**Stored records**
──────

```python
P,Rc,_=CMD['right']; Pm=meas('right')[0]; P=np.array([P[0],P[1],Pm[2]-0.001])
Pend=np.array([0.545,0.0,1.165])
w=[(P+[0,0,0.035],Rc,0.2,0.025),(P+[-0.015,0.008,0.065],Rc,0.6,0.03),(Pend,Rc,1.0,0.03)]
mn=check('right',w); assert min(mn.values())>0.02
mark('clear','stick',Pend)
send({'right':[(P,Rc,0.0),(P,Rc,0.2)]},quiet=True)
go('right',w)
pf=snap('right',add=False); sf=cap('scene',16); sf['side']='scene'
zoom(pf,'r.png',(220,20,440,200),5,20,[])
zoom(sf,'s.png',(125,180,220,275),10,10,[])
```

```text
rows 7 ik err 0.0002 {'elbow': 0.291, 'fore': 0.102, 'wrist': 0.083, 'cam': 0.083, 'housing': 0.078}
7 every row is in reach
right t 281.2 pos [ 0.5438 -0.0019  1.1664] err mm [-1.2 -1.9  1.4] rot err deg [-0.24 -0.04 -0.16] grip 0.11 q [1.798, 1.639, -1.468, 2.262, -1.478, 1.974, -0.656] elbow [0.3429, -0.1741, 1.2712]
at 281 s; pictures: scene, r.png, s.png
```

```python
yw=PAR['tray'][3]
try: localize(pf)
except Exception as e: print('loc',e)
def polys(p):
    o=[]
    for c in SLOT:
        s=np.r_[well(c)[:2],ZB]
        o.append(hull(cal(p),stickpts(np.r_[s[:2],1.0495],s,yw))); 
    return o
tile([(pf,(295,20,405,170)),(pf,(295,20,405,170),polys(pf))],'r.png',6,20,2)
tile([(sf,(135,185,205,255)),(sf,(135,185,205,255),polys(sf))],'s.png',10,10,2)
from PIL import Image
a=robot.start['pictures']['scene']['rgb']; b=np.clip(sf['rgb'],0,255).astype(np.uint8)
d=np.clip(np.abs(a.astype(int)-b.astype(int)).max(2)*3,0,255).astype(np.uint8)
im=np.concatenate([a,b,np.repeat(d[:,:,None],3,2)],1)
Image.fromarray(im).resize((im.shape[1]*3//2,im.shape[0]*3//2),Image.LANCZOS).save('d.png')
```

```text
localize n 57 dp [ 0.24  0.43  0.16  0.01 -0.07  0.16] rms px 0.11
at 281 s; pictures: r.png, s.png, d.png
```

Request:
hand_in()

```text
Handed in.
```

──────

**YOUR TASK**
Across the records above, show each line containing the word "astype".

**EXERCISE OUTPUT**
a=robot.start['pictures']['scene']['rgb']; b=np.clip(sf['rgb'],0,255).astype(np.uint8)
d=np.clip(np.abs(a.astype(int)-b.astype(int)).max(2)*3,0,255).astype(np.uint8)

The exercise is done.